Under CAFTA one-half of current U.S. farm exports to the area will become duty-free, including some beef, cotton, wheat, soybeans, key fruits and vegetables, processed food products and wine.

"Small-scale bean, milk and meat producers face an uncertain future in light of the imminent flood of unfair imports," says the report.

Oxfam points out that six U.S. states produce nearly all rice grown in the United States: Arkansas, California, Louisiana, Mississippi, Missouri and Texas.

"What we are saying is that the U.S. support programme, the U.S. subsidies, need to be reformed and that until that happens, there will continue to be export dumping from the U.S.," Stephanie Weinberg, trade policy advisor at Oxfam, told IPS.

"As long as this situation continues, the Central American countries cannot trade with the U.S. on a level playing field."

Weinberg, who says trade has the potential to cut poverty in developing countries, added that DR-CAFTA would be a serious blow to Central America’s small agricultural producers, especially in rural areas where 60 percent of poor people are concentrated.

"DR-CAFTA is a bad deal for countries in the region as long as it exposes farmers to unfair competition from subsidised U.S. exports and denies them the right to protect themselves from such export dumping," she said.

Oxfam, an international anti-poverty organisation, forecasts that CAFTA will ruin the region’s rice industry, putting some 1.5 million jobs at risk, including those of an estimated 80,000 rice producers in Central America and the Dominican Republic.

In those countries, approximately 75 per cent of rice producers are small-scale farmers.

Sentiment against U.S. farm subsides has been on the rise, especially in Latin American nations. In Cancun, Mexico last year, some 22 developing nations banded together to stop multilateral trade talks to protest the failure of rich nations, especially the United States, to knock down their hefty subsidies to their farmers.

Brazilian rice farmers are reportedly gearing up to challenge U.S. subsidies before the World Trade Organisation (WTO), in the wake of recent success the country’s cotton producers had in challenging U.S. farm subsidies.

Countries in Latin America have complained that between 1999 and 2002, Washington paid subsidies totalling 5.8 billion dollars to rice producers. More than 40 percent of U.S. rice is routinely exported.

Opposition to U.S. moves is growing as Washington has embarked on an ambitious trade agenda throughout the world. For example, it is negotiating free trade agreements (FTAs) with the Southern African Customs Union (South Africa, Botswana, Namibia, Lesotho and Swaziland).

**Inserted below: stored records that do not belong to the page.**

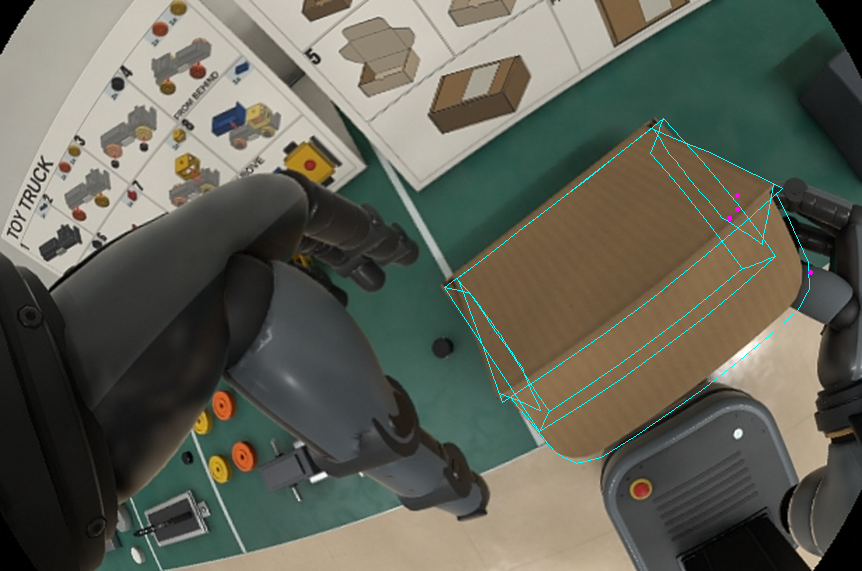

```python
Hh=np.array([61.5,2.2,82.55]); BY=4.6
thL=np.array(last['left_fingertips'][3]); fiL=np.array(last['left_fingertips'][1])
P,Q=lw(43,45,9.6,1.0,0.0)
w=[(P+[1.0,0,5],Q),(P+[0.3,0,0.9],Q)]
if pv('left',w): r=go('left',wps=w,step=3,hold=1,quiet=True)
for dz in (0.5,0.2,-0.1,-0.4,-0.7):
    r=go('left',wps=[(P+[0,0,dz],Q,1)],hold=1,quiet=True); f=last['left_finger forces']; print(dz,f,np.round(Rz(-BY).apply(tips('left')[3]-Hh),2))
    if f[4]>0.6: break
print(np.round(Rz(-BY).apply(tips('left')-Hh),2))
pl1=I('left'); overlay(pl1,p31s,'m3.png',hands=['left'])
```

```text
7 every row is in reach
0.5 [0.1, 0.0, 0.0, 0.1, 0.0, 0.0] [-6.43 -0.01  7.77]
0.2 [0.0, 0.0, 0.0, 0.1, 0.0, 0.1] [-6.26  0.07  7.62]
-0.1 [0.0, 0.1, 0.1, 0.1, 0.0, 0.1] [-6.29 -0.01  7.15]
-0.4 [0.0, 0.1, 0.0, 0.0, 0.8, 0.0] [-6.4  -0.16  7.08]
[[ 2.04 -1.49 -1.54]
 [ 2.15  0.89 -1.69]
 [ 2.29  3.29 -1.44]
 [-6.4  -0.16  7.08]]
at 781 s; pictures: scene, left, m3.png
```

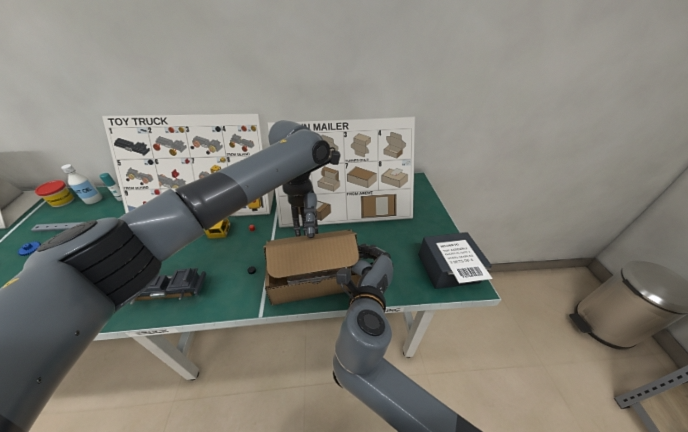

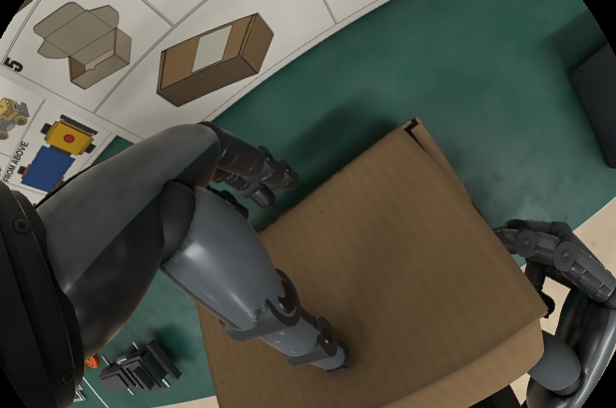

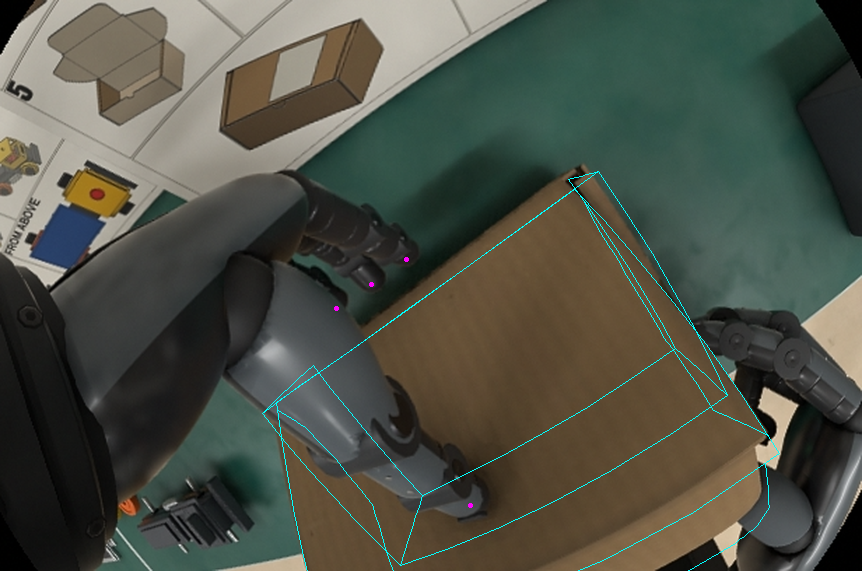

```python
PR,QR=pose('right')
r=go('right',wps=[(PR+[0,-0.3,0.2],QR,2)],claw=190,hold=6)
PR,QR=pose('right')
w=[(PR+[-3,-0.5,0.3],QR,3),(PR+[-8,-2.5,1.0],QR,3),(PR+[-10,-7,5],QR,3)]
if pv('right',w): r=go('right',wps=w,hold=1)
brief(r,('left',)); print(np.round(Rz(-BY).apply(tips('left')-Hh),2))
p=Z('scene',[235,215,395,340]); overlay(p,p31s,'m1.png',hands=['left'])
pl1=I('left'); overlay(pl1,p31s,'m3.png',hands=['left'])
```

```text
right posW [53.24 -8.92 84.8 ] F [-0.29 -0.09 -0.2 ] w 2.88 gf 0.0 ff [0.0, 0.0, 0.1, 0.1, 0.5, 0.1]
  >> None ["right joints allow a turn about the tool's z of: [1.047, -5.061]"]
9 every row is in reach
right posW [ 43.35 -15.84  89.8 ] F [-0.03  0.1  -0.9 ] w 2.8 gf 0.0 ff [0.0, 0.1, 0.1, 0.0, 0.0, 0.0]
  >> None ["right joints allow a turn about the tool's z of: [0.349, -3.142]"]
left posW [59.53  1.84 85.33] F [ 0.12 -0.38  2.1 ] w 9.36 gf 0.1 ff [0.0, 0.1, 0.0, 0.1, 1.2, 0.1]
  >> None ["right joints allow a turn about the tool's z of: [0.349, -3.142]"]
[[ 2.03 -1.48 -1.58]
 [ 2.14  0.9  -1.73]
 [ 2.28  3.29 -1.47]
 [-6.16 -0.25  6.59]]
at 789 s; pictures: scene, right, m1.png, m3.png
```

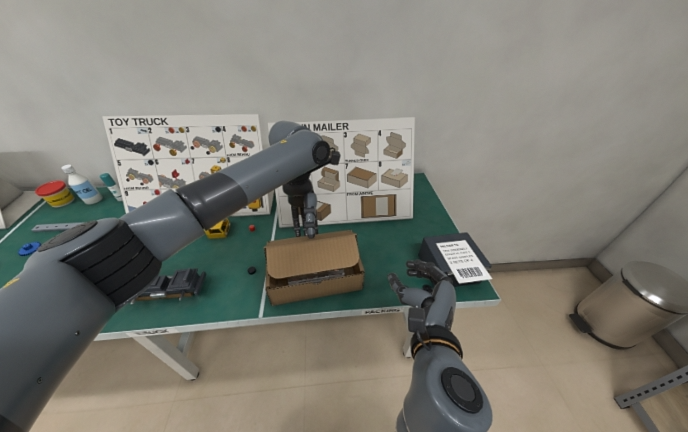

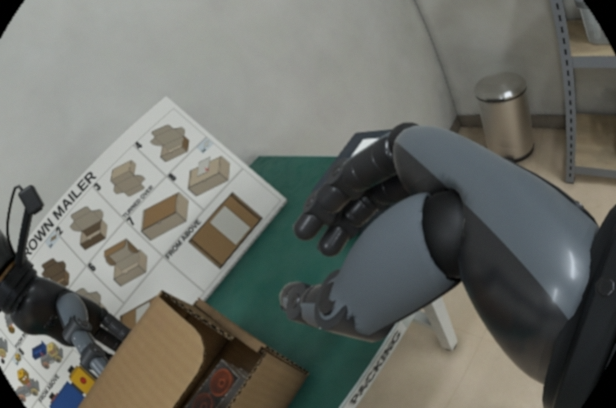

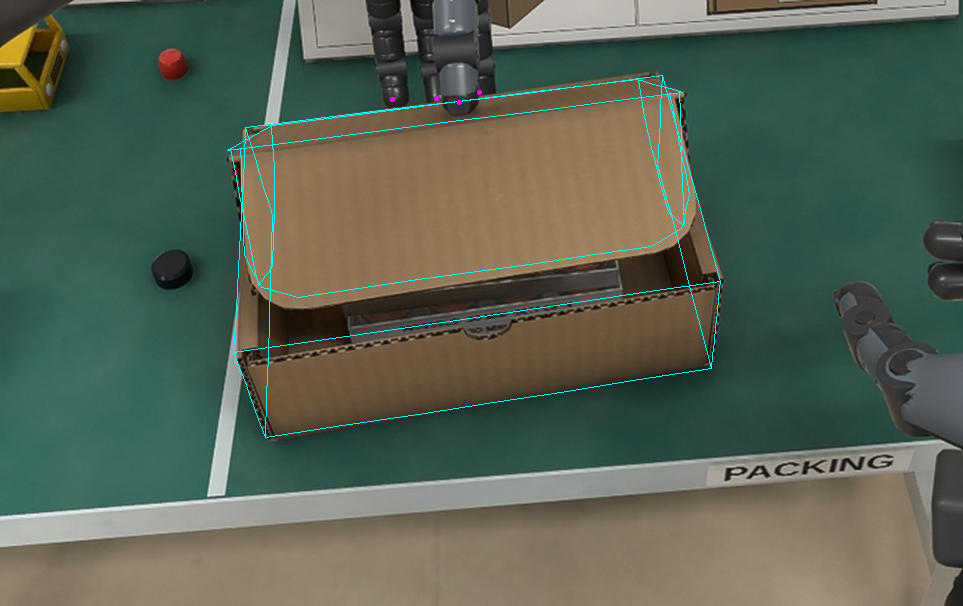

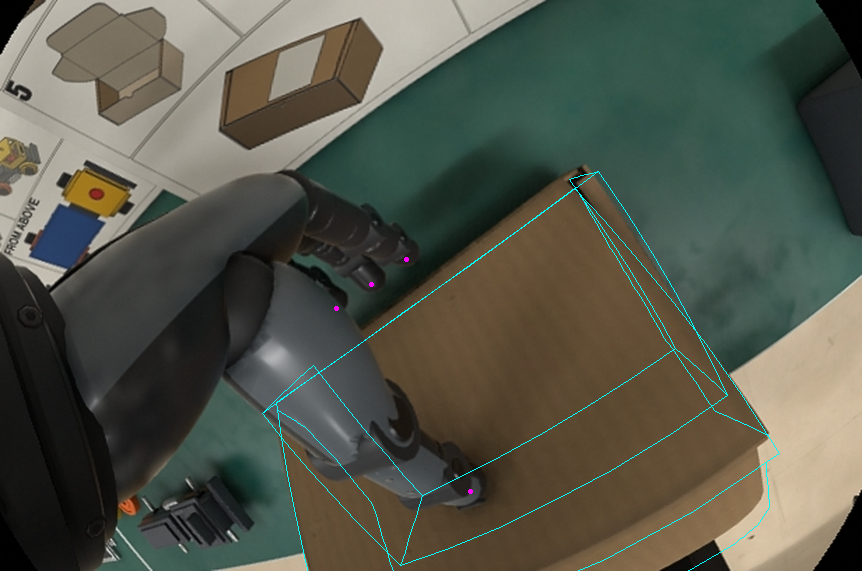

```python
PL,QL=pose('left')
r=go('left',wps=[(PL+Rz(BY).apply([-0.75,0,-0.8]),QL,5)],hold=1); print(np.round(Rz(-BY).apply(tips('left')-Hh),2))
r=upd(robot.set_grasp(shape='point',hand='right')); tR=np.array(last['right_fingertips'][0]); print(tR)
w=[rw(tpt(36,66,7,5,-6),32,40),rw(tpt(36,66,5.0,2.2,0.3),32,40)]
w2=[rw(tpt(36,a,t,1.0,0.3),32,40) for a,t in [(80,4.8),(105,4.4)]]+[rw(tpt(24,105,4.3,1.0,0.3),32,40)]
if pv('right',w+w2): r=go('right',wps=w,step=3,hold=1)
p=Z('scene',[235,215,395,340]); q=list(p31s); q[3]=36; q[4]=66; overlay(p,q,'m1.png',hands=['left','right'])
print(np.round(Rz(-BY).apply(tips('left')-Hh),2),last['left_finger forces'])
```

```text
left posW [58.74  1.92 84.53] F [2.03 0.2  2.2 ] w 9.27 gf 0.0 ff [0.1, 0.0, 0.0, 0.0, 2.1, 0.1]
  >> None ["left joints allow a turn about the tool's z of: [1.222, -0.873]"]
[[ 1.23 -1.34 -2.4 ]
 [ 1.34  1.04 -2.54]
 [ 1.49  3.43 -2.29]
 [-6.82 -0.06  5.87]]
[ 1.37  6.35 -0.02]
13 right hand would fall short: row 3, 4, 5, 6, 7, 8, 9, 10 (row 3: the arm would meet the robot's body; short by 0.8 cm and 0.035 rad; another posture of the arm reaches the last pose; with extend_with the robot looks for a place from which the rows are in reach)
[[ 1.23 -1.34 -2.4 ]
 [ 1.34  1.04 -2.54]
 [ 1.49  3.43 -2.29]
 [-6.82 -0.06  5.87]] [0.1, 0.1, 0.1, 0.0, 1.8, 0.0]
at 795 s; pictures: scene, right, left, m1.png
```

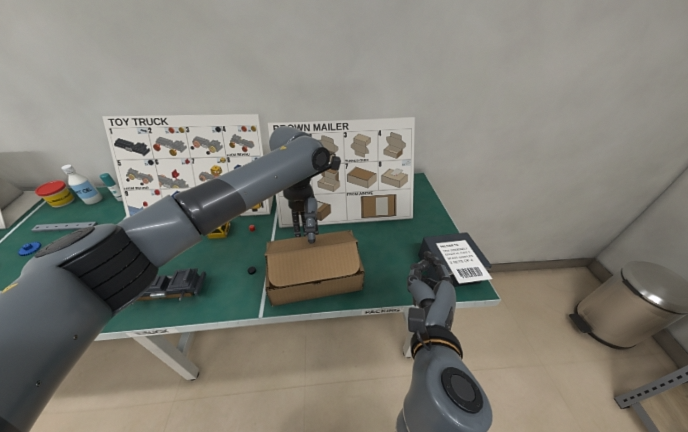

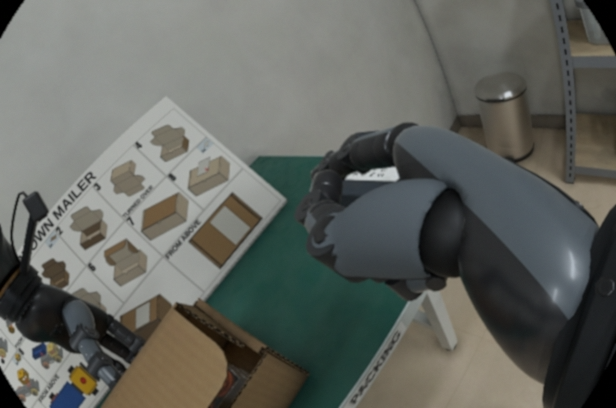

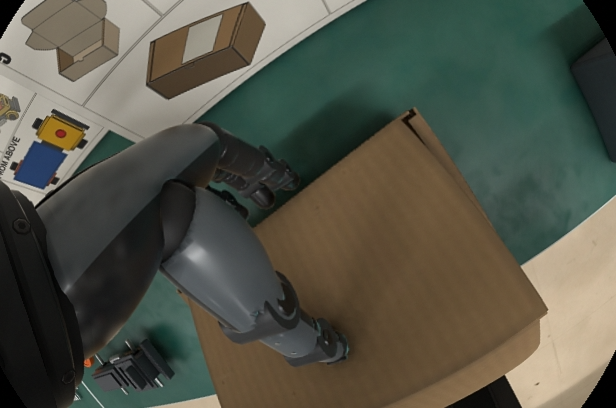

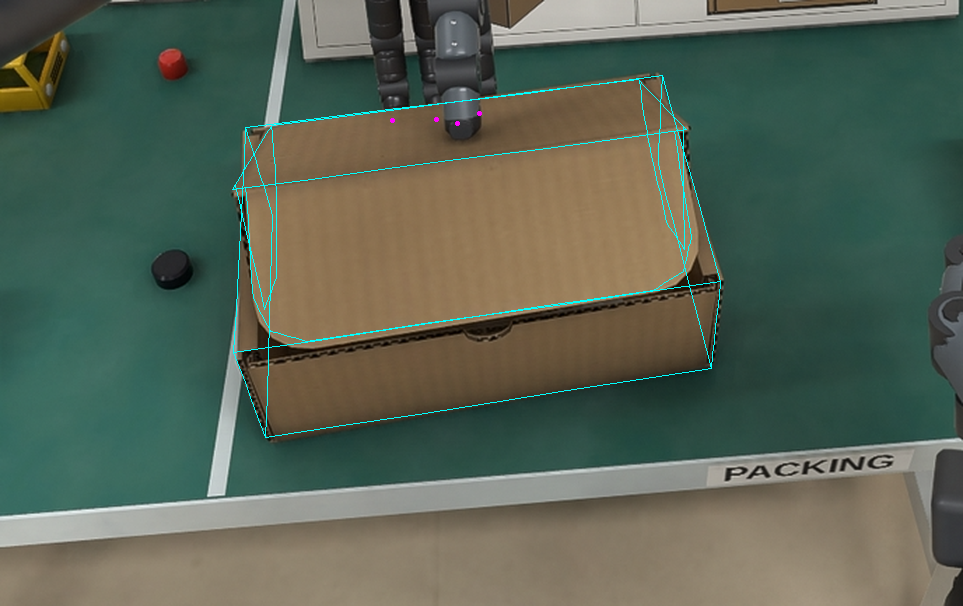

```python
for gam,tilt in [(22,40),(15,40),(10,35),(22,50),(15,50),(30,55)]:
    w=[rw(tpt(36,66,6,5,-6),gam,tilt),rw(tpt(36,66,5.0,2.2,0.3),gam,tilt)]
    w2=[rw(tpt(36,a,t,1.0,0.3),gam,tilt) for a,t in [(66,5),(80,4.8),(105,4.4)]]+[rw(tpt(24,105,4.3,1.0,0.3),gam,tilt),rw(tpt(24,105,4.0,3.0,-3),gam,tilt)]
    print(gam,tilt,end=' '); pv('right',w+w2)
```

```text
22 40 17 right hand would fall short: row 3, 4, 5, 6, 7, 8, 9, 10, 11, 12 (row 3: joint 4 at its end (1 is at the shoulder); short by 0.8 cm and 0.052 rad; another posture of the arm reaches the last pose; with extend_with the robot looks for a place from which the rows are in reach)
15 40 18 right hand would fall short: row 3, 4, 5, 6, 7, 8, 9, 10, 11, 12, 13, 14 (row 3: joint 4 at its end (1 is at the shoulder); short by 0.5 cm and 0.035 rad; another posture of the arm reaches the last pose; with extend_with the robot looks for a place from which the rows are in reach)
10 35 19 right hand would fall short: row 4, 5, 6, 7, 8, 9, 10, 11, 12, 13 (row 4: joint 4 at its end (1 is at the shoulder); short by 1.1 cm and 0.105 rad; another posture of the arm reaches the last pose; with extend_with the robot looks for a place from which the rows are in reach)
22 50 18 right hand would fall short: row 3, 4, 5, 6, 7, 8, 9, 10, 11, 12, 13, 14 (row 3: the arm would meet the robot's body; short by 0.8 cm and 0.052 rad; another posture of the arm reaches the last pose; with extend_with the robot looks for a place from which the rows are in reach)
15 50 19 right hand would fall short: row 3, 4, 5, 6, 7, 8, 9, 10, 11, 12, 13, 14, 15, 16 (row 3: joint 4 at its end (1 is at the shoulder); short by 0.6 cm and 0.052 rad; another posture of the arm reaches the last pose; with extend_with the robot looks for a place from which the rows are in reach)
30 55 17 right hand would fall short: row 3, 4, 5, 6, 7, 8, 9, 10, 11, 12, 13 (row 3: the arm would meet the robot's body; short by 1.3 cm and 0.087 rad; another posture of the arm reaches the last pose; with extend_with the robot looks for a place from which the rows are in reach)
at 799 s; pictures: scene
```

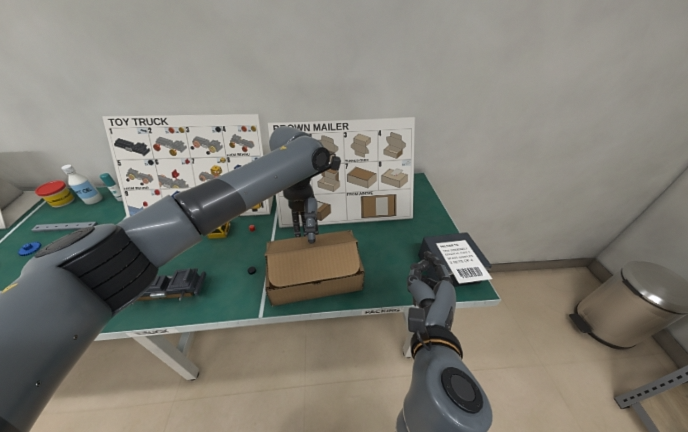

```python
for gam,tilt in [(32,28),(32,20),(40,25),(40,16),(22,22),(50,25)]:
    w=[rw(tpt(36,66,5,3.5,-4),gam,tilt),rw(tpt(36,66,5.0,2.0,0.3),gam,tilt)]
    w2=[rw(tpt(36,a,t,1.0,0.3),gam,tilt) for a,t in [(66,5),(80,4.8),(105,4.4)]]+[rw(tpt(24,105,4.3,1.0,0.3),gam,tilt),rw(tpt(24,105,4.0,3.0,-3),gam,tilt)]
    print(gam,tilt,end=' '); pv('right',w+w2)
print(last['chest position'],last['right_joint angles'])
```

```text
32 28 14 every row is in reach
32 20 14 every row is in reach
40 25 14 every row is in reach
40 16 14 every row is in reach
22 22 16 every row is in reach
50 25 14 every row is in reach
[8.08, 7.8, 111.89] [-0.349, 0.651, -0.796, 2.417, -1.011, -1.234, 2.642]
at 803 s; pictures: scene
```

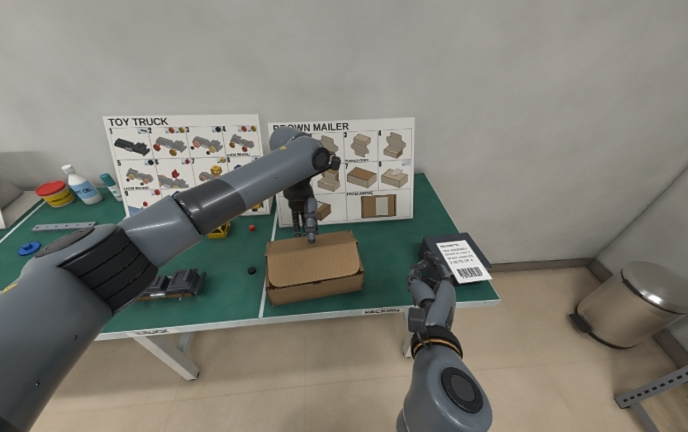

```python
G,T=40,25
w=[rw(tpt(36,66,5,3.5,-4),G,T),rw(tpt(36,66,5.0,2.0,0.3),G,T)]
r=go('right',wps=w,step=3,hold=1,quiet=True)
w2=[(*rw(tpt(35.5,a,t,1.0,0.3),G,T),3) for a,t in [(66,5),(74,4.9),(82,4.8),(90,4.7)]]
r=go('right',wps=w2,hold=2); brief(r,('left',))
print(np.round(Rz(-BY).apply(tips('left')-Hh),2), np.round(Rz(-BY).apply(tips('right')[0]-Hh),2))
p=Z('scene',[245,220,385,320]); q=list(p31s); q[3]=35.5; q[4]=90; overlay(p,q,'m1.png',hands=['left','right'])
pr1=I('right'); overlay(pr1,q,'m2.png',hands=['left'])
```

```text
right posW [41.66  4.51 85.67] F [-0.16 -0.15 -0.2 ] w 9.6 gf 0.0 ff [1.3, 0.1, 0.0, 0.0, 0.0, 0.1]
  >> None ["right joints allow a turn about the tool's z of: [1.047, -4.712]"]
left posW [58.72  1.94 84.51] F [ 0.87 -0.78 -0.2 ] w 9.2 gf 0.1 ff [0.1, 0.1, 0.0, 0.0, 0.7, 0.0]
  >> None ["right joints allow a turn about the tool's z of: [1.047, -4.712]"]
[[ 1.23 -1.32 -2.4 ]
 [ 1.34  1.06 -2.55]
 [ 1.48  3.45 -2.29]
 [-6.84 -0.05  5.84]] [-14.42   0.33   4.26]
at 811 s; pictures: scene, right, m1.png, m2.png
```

U.S. officials are also trying to set up a Middle East Free Trade Area (MEFTA) to compliment bilateral trade deals with Israel, Jordan, Morocco and Bahrain. On Monday, the USTR said Washington will begin talks with the United Arab Emirates and Oman on free trade agreements.

Washington has also announced it intends to begin discussions with Thailand, Colombia, Peru, Ecuador, Bolivia and Panama.

Talks on a hemispheric-wide Free Trade Area of the Americas (FTAA) stalled after the latest meeting November 2003 in Miami, particularly over U.S. refusal to end support to its farmers.